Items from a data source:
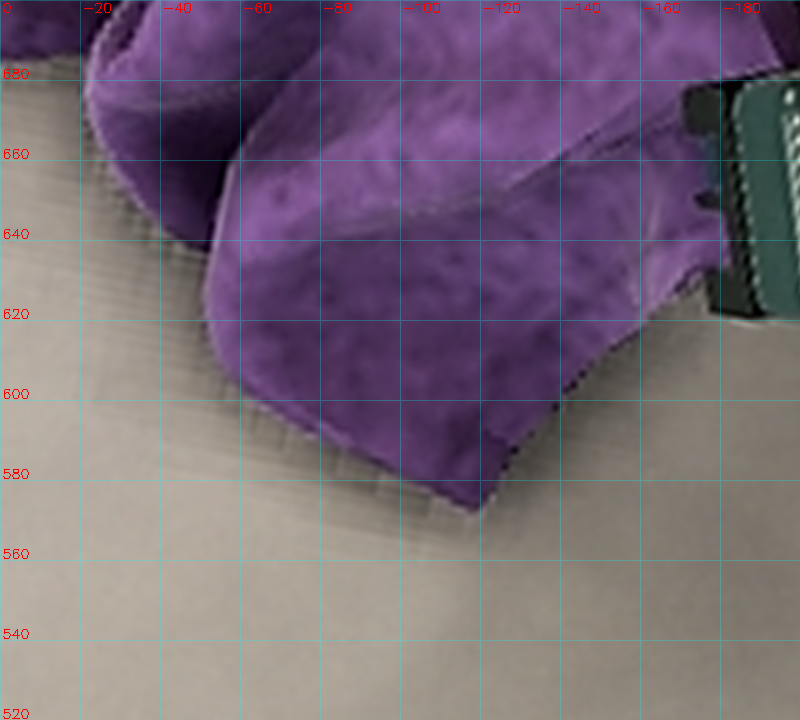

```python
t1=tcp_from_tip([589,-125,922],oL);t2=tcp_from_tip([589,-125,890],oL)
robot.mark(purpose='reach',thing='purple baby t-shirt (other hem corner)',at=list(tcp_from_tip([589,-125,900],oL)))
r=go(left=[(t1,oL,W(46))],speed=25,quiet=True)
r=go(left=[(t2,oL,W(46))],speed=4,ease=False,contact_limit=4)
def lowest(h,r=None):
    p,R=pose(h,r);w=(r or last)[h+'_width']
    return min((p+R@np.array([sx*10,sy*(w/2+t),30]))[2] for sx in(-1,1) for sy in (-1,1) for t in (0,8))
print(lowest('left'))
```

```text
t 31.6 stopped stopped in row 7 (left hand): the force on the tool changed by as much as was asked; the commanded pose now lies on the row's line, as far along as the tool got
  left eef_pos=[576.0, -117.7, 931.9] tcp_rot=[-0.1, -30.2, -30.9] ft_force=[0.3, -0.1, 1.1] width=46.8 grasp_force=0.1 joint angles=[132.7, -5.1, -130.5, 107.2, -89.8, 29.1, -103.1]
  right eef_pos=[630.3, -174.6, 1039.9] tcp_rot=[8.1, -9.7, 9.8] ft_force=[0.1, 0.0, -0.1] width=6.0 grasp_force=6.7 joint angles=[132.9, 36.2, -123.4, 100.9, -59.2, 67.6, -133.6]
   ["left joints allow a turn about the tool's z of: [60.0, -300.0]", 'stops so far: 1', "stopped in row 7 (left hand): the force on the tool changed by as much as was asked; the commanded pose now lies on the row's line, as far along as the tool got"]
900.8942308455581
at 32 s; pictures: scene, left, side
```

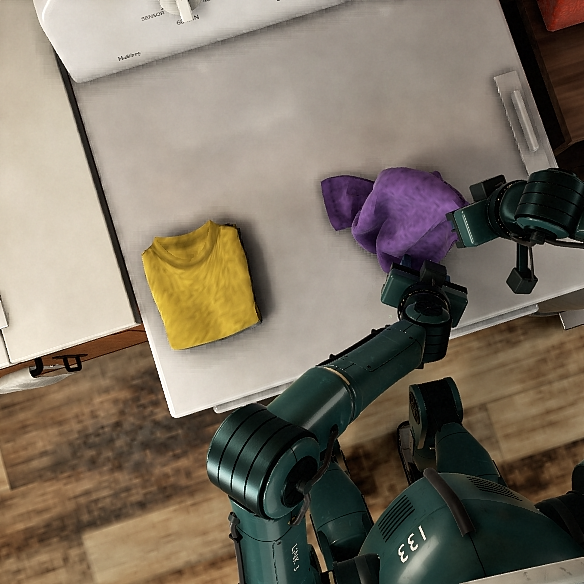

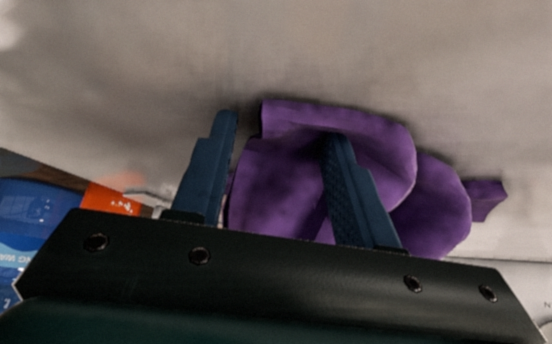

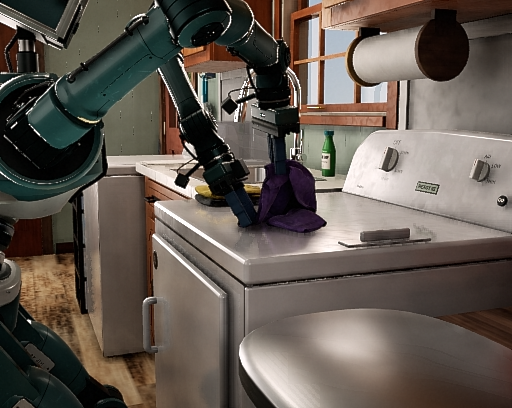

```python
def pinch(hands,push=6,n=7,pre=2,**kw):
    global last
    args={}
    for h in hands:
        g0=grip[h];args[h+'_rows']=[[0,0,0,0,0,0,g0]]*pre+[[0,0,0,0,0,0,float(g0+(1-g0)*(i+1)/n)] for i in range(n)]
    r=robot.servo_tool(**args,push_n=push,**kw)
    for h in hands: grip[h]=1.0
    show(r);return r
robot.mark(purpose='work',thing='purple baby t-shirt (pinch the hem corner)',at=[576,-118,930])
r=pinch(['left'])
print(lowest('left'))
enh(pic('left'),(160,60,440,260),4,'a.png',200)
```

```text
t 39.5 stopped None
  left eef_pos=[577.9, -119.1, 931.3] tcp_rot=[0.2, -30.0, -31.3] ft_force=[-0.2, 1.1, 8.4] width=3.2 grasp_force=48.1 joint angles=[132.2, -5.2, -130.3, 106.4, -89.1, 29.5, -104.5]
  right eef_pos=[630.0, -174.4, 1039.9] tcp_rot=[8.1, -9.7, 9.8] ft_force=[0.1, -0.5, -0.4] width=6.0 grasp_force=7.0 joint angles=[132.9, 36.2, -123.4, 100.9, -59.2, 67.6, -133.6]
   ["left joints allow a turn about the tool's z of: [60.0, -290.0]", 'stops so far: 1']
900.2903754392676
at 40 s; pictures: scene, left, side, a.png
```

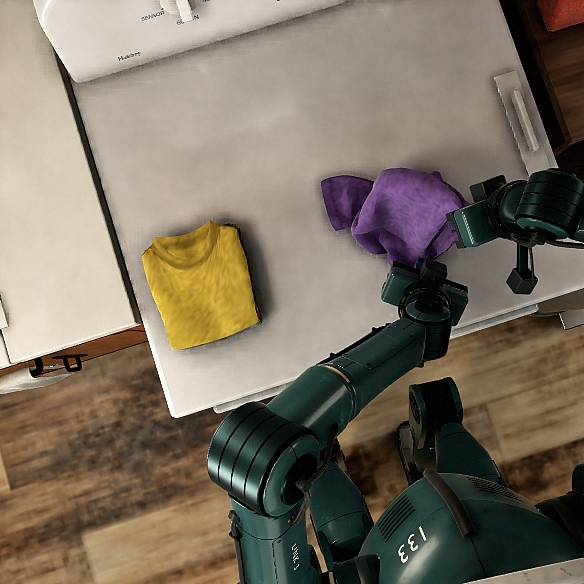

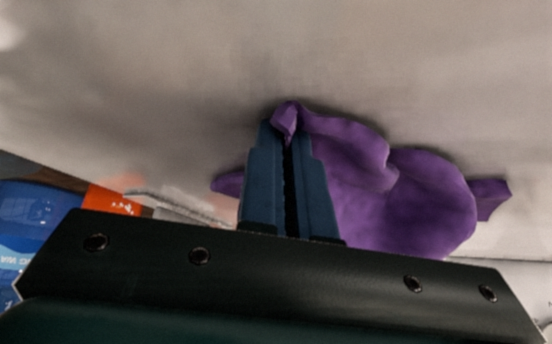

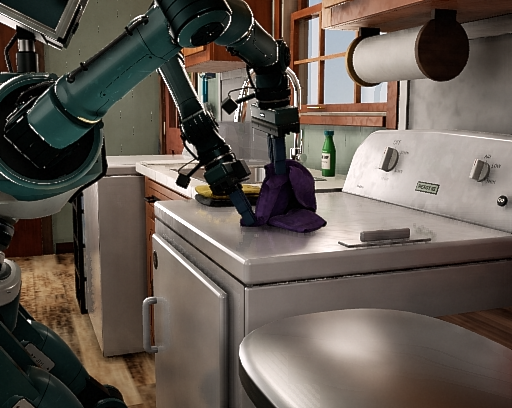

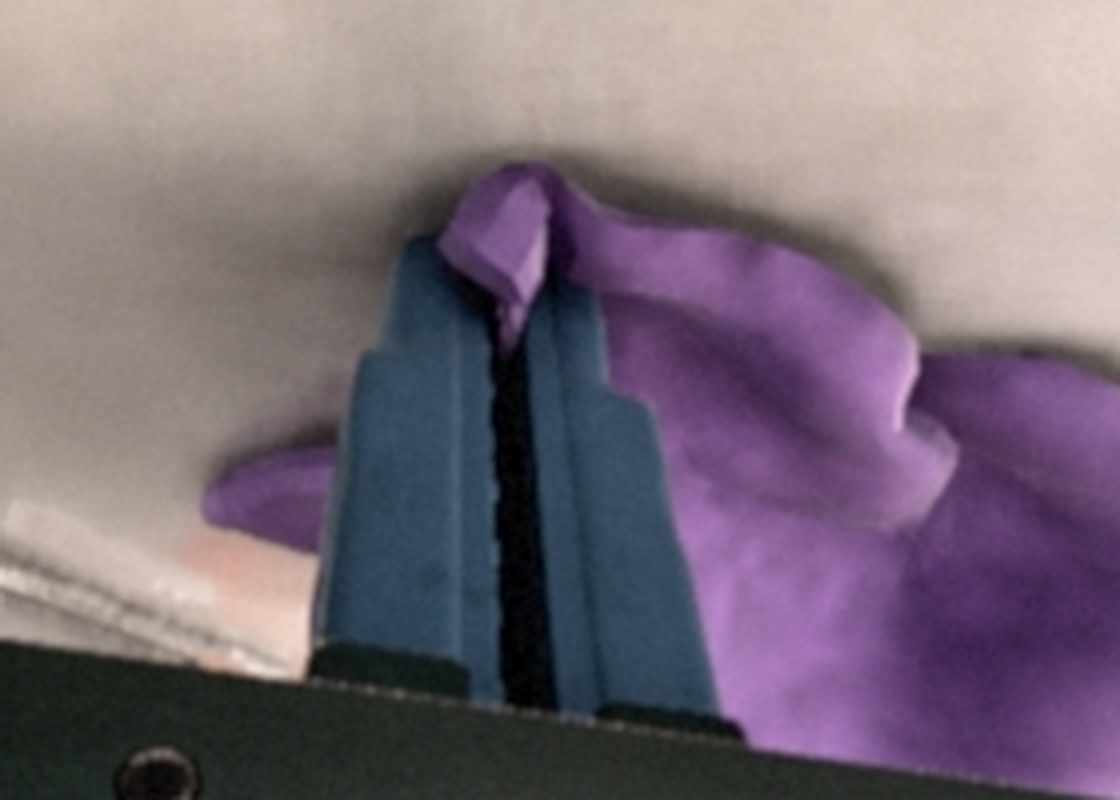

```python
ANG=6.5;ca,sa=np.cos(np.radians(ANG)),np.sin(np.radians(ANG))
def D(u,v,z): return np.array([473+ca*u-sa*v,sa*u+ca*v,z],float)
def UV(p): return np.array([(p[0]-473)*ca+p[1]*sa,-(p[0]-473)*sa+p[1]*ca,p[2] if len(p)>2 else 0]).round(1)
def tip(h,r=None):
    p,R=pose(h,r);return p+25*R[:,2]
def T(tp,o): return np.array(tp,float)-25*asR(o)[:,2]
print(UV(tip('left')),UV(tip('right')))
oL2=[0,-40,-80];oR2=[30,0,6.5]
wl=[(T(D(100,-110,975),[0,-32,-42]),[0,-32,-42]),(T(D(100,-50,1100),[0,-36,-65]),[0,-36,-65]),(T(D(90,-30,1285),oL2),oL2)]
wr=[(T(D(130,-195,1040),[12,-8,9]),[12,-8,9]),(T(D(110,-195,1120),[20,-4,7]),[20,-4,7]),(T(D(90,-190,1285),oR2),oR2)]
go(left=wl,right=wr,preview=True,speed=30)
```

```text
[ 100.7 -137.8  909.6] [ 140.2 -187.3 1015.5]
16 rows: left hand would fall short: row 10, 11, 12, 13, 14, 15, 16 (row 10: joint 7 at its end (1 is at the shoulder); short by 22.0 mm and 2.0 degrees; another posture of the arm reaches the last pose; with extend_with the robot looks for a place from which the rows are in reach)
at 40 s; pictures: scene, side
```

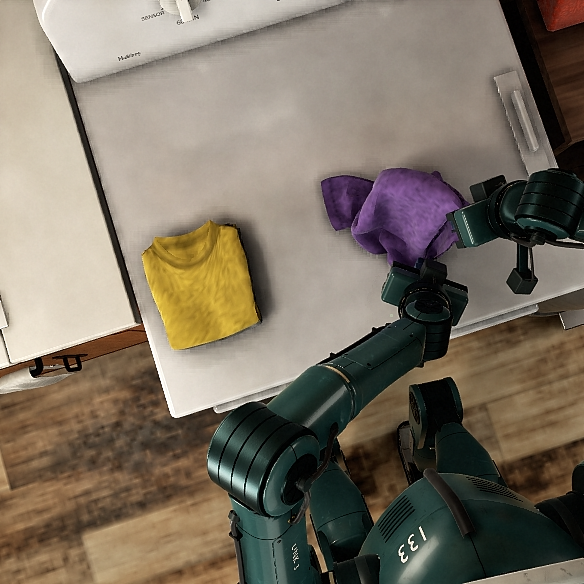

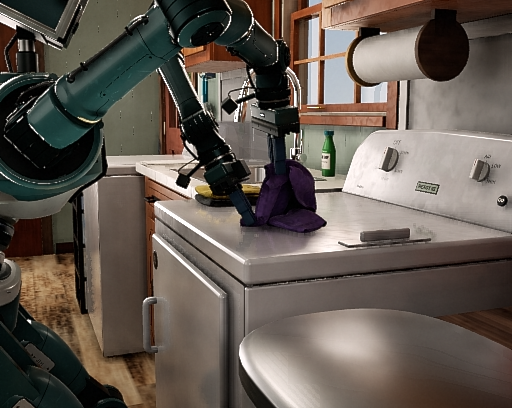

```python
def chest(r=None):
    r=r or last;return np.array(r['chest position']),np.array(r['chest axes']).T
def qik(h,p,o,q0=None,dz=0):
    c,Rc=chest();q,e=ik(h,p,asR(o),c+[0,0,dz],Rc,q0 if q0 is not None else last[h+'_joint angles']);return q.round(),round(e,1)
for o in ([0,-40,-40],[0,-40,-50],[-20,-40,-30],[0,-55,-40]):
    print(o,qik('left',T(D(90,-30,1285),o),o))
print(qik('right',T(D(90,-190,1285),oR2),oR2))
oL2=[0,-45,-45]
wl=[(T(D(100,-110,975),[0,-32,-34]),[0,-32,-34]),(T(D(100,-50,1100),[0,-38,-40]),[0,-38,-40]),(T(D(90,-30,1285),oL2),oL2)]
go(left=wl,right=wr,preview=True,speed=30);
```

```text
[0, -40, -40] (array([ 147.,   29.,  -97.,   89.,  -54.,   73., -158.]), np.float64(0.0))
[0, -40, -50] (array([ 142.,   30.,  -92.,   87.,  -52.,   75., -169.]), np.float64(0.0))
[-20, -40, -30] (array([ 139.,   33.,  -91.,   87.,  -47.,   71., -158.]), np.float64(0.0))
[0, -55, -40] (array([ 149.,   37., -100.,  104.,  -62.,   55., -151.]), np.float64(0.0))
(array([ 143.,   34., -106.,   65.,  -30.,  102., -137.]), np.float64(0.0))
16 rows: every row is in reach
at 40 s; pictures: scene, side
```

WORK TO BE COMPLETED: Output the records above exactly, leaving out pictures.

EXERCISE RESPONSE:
```python
t1=tcp_from_tip([589,-125,922],oL);t2=tcp_from_tip([589,-125,890],oL)
robot.mark(purpose='reach',thing='purple baby t-shirt (other hem corner)',at=list(tcp_from_tip([589,-125,900],oL)))
r=go(left=[(t1,oL,W(46))],speed=25,quiet=True)
r=go(left=[(t2,oL,W(46))],speed=4,ease=False,contact_limit=4)
def lowest(h,r=None):
    p,R=pose(h,r);w=(r or last)[h+'_width']
    return min((p+R@np.array([sx*10,sy*(w/2+t),30]))[2] for sx in(-1,1) for sy in (-1,1) for t in (0,8))
print(lowest('left'))
```

```text
t 31.6 stopped stopped in row 7 (left hand): the force on the tool changed by as much as was asked; the commanded pose now lies on the row's line, as far along as the tool got
  left eef_pos=[576.0, -117.7, 931.9] tcp_rot=[-0.1, -30.2, -30.9] ft_force=[0.3, -0.1, 1.1] width=46.8 grasp_force=0.1 joint angles=[132.7, -5.1, -130.5, 107.2, -89.8, 29.1, -103.1]
  right eef_pos=[630.3, -174.6, 1039.9] tcp_rot=[8.1, -9.7, 9.8] ft_force=[0.1, 0.0, -0.1] width=6.0 grasp_force=6.7 joint angles=[132.9, 36.2, -123.4, 100.9, -59.2, 67.6, -133.6]
   ["left joints allow a turn about the tool's z of: [60.0, -300.0]", 'stops so far: 1', "stopped in row 7 (left hand): the force on the tool changed by as much as was asked; the commanded pose now lies on the row's line, as far along as the tool got"]
900.8942308455581
at 32 s; pictures: scene, left, side
```




```python
def pinch(hands,push=6,n=7,pre=2,**kw):
    global last
    args={}
    for h in hands:
        g0=grip[h];args[h+'_rows']=[[0,0,0,0,0,0,g0]]*pre+[[0,0,0,0,0,0,float(g0+(1-g0)*(i+1)/n)] for i in range(n)]
    r=robot.servo_tool(**args,push_n=push,**kw)
    for h in hands: grip[h]=1.0
    show(r);return r
robot.mark(purpose='work',thing='purple baby t-shirt (pinch the hem corner)',at=[576,-118,930])
r=pinch(['left'])
print(lowest('left'))
enh(pic('left'),(160,60,440,260),4,'a.png',200)
```

```text
t 39.5 stopped None
  left eef_pos=[577.9, -119.1, 931.3] tcp_rot=[0.2, -30.0, -31.3] ft_force=[-0.2, 1.1, 8.4] width=3.2 grasp_force=48.1 joint angles=[132.2, -5.2, -130.3, 106.4, -89.1, 29.5, -104.5]
  right eef_pos=[630.0, -174.4, 1039.9] tcp_rot=[8.1, -9.7, 9.8] ft_force=[0.1, -0.5, -0.4] width=6.0 grasp_force=7.0 joint angles=[132.9, 36.2, -123.4, 100.9, -59.2, 67.6, -133.6]
   ["left joints allow a turn about the tool's z of: [60.0, -290.0]", 'stops so far: 1']
900.2903754392676
at 40 s; pictures: scene, left, side, a.png
```





```python
ANG=6.5;ca,sa=np.cos(np.radians(ANG)),np.sin(np.radians(ANG))
def D(u,v,z): return np.array([473+ca*u-sa*v,sa*u+ca*v,z],float)
def UV(p): return np.array([(p[0]-473)*ca+p[1]*sa,-(p[0]-473)*sa+p[1]*ca,p[2] if len(p)>2 else 0]).round(1)
def tip(h,r=None):
    p,R=pose(h,r);return p+25*R[:,2]
def T(tp,o): return np.array(tp,float)-25*asR(o)[:,2]
print(UV(tip('left')),UV(tip('right')))
oL2=[0,-40,-80];oR2=[30,0,6.5]
wl=[(T(D(100,-110,975),[0,-32,-42]),[0,-32,-42]),(T(D(100,-50,1100),[0,-36,-65]),[0,-36,-65]),(T(D(90,-30,1285),oL2),oL2)]
wr=[(T(D(130,-195,1040),[12,-8,9]),[12,-8,9]),(T(D(110,-195,1120),[20,-4,7]),[20,-4,7]),(T(D(90,-190,1285),oR2),oR2)]
go(left=wl,right=wr,preview=True,speed=30)
```

```text
[ 100.7 -137.8  909.6] [ 140.2 -187.3 1015.5]
16 rows: left hand would fall short: row 10, 11, 12, 13, 14, 15, 16 (row 10: joint 7 at its end (1 is at the shoulder); short by 22.0 mm and 2.0 degrees; another posture of the arm reaches the last pose; with extend_with the robot looks for a place from which the rows are in reach)
at 40 s; pictures: scene, side
```



```python
def chest(r=None):
    r=r or last;return np.array(r['chest position']),np.array(r['chest axes']).T
def qik(h,p,o,q0=None,dz=0):
    c,Rc=chest();q,e=ik(h,p,asR(o),c+[0,0,dz],Rc,q0 if q0 is not None else last[h+'_joint angles']);return q.round(),round(e,1)
for o in ([0,-40,-40],[0,-40,-50],[-20,-40,-30],[0,-55,-40]):
    print(o,qik('left',T(D(90,-30,1285),o),o))
print(qik('right',T(D(90,-190,1285),oR2),oR2))
oL2=[0,-45,-45]
wl=[(T(D(100,-110,975),[0,-32,-34]),[0,-32,-34]),(T(D(100,-50,1100),[0,-38,-40]),[0,-38,-40]),(T(D(90,-30,1285),oL2),oL2)]
go(left=wl,right=wr,preview=True,speed=30);
```

```text
[0, -40, -40] (array([ 147.,   29.,  -97.,   89.,  -54.,   73., -158.]), np.float64(0.0))
[0, -40, -50] (array([ 142.,   30.,  -92.,   87.,  -52.,   75., -169.]), np.float64(0.0))
[-20, -40, -30] (array([ 139.,   33.,  -91.,   87.,  -47.,   71., -158.]), np.float64(0.0))
[0, -55, -40] (array([ 149.,   37., -100.,  104.,  -62.,   55., -151.]), np.float64(0.0))
(array([ 143.,   34., -106.,   65.,  -30.,  102., -137.]), np.float64(0.0))
16 rows: every row is in reach
at 40 s; pictures: scene, side
```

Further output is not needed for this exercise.